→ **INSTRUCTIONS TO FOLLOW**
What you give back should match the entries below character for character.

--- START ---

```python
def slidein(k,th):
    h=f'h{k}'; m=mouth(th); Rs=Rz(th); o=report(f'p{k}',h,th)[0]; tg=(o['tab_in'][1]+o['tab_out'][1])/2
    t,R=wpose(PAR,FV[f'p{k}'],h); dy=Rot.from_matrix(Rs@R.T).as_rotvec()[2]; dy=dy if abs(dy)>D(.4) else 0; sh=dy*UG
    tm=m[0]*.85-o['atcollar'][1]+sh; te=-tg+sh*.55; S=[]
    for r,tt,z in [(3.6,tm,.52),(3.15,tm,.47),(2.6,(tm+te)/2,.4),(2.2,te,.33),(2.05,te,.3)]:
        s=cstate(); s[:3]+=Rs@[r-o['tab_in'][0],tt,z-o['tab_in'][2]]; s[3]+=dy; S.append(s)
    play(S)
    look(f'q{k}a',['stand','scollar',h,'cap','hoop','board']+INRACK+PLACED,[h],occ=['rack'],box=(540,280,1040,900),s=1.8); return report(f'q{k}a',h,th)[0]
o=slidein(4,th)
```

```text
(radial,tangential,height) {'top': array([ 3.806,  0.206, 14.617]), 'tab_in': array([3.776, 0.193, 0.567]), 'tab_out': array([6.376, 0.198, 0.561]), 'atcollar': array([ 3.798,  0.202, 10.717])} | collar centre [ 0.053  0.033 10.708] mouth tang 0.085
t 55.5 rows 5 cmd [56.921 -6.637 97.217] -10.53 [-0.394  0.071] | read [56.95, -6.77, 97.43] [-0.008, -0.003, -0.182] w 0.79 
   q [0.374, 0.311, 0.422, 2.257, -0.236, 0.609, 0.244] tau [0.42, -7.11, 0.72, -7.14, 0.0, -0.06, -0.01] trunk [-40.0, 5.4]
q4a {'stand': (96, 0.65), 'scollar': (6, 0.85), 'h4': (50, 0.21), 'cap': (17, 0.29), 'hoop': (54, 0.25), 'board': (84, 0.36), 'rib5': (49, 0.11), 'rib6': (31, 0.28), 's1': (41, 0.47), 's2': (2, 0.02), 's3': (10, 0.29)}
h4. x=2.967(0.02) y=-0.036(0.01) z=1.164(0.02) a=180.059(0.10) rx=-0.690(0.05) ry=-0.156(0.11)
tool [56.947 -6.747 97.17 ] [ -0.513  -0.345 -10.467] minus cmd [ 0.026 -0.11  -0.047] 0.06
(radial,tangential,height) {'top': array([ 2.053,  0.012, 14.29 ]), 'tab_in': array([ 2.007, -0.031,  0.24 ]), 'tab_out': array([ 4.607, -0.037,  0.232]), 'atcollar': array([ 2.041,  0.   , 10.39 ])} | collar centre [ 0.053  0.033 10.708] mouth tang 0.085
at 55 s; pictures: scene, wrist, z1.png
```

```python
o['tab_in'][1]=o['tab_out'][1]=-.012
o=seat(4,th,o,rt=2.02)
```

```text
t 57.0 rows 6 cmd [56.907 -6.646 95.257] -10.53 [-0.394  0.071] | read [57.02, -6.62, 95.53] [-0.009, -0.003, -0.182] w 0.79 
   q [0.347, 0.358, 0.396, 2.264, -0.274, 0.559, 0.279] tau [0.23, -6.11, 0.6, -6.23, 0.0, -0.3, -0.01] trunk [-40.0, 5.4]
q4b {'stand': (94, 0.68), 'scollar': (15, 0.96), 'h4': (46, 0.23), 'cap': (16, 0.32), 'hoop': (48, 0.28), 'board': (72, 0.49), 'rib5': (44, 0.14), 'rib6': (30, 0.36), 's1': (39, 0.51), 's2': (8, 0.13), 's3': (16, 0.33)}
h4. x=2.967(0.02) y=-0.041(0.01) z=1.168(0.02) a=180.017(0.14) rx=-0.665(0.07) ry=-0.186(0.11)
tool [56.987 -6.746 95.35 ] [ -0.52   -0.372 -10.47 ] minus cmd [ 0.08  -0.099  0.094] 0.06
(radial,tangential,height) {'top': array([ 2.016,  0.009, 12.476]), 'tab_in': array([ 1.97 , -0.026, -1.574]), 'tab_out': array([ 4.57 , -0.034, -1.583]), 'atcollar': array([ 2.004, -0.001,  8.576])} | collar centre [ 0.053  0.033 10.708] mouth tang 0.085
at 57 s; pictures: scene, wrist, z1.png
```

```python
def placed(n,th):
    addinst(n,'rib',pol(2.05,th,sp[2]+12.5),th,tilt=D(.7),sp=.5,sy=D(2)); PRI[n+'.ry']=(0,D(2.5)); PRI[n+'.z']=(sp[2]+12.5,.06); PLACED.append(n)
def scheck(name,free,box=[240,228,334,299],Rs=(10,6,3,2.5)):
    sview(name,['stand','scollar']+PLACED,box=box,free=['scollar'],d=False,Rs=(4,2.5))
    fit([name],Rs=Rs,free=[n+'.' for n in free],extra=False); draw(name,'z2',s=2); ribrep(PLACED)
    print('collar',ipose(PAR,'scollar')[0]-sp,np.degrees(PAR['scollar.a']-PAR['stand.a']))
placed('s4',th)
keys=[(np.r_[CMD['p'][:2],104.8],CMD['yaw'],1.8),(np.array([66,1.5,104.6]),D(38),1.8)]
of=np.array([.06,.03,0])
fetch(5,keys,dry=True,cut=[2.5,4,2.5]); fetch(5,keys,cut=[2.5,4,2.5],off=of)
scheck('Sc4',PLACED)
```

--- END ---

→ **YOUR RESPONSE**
```python
def slidein(k,th):
    h=f'h{k}'; m=mouth(th); Rs=Rz(th); o=report(f'p{k}',h,th)[0]; tg=(o['tab_in'][1]+o['tab_out'][1])/2
    t,R=wpose(PAR,FV[f'p{k}'],h); dy=Rot.from_matrix(Rs@R.T).as_rotvec()[2]; dy=dy if abs(dy)>D(.4) else 0; sh=dy*UG
    tm=m[0]*.85-o['atcollar'][1]+sh; te=-tg+sh*.55; S=[]
    for r,tt,z in [(3.6,tm,.52),(3.15,tm,.47),(2.6,(tm+te)/2,.4),(2.2,te,.33),(2.05,te,.3)]:
        s=cstate(); s[:3]+=Rs@[r-o['tab_in'][0],tt,z-o['tab_in'][2]]; s[3]+=dy; S.append(s)
    play(S)
    look(f'q{k}a',['stand','scollar',h,'cap','hoop','board']+INRACK+PLACED,[h],occ=['rack'],box=(540,280,1040,900),s=1.8); return report(f'q{k}a',h,th)[0]
o=slidein(4,th)
```

```text
(radial,tangential,height) {'top': array([ 3.806,  0.206, 14.617]), 'tab_in': array([3.776, 0.193, 0.567]), 'tab_out': array([6.376, 0.198, 0.561]), 'atcollar': array([ 3.798,  0.202, 10.717])} | collar centre [ 0.053  0.033 10.708] mouth tang 0.085
t 55.5 rows 5 cmd [56.921 -6.637 97.217] -10.53 [-0.394  0.071] | read [56.95, -6.77, 97.43] [-0.008, -0.003, -0.182] w 0.79 
   q [0.374, 0.311, 0.422, 2.257, -0.236, 0.609, 0.244] tau [0.42, -7.11, 0.72, -7.14, 0.0, -0.06, -0.01] trunk [-40.0, 5.4]
q4a {'stand': (96, 0.65), 'scollar': (6, 0.85), 'h4': (50, 0.21), 'cap': (17, 0.29), 'hoop': (54, 0.25), 'board': (84, 0.36), 'rib5': (49, 0.11), 'rib6': (31, 0.28), 's1': (41, 0.47), 's2': (2, 0.02), 's3': (10, 0.29)}
h4. x=2.967(0.02) y=-0.036(0.01) z=1.164(0.02) a=180.059(0.10) rx=-0.690(0.05) ry=-0.156(0.11)
tool [56.947 -6.747 97.17 ] [ -0.513  -0.345 -10.467] minus cmd [ 0.026 -0.11  -0.047] 0.06
(radial,tangential,height) {'top': array([ 2.053,  0.012, 14.29 ]), 'tab_in': array([ 2.007, -0.031,  0.24 ]), 'tab_out': array([ 4.607, -0.037,  0.232]), 'atcollar': array([ 2.041,  0.   , 10.39 ])} | collar centre [ 0.053  0.033 10.708] mouth tang 0.085
at 55 s; pictures: scene, wrist, z1.png
```

```python
o['tab_in'][1]=o['tab_out'][1]=-.012
o=seat(4,th,o,rt=2.02)
```

```text
t 57.0 rows 6 cmd [56.907 -6.646 95.257] -10.53 [-0.394  0.071] | read [57.02, -6.62, 95.53] [-0.009, -0.003, -0.182] w 0.79 
   q [0.347, 0.358, 0.396, 2.264, -0.274, 0.559, 0.279] tau [0.23, -6.11, 0.6, -6.23, 0.0, -0.3, -0.01] trunk [-40.0, 5.4]
q4b {'stand': (94, 0.68), 'scollar': (15, 0.96), 'h4': (46, 0.23), 'cap': (16, 0.32), 'hoop': (48, 0.28), 'board': (72, 0.49), 'rib5': (44, 0.14), 'rib6': (30, 0.36), 's1': (39, 0.51), 's2': (8, 0.13), 's3': (16, 0.33)}
h4. x=2.967(0.02) y=-0.041(0.01) z=1.168(0.02) a=180.017(0.14) rx=-0.665(0.07) ry=-0.186(0.11)
tool [56.987 -6.746 95.35 ] [ -0.52   -0.372 -10.47 ] minus cmd [ 0.08  -0.099  0.094] 0.06
(radial,tangential,height) {'top': array([ 2.016,  0.009, 12.476]), 'tab_in': array([ 1.97 , -0.026, -1.574]), 'tab_out': array([ 4.57 , -0.034, -1.583]), 'atcollar': array([ 2.004, -0.001,  8.576])} | collar centre [ 0.053  0.033 10.708] mouth tang 0.085
at 57 s; pictures: scene, wrist, z1.png
```

```python
def placed(n,th):
    addinst(n,'rib',pol(2.05,th,sp[2]+12.5),th,tilt=D(.7),sp=.5,sy=D(2)); PRI[n+'.ry']=(0,D(2.5)); PRI[n+'.z']=(sp[2]+12.5,.06); PLACED.append(n)
def scheck(name,free,box=[240,228,334,299],Rs=(10,6,3,2.5)):
    sview(name,['stand','scollar']+PLACED,box=box,free=['scollar'],d=False,Rs=(4,2.5))
    fit([name],Rs=Rs,free=[n+'.' for n in free],extra=False); draw(name,'z2',s=2); ribrep(PLACED)
    print('collar',ipose(PAR,'scollar')[0]-sp,np.degrees(PAR['scollar.a']-PAR['stand.a']))
placed('s4',th)
keys=[(np.r_[CMD['p'][:2],104.8],CMD['yaw'],1.8),(np.array([66,1.5,104.6]),D(38),1.8)]
of=np.array([.06,.03,0])
fetch(5,keys,dry=True,cut=[2.5,4,2.5]); fetch(5,keys,cut=[2.5,4,2.5],off=of)
scheck('Sc4',PLACED)
```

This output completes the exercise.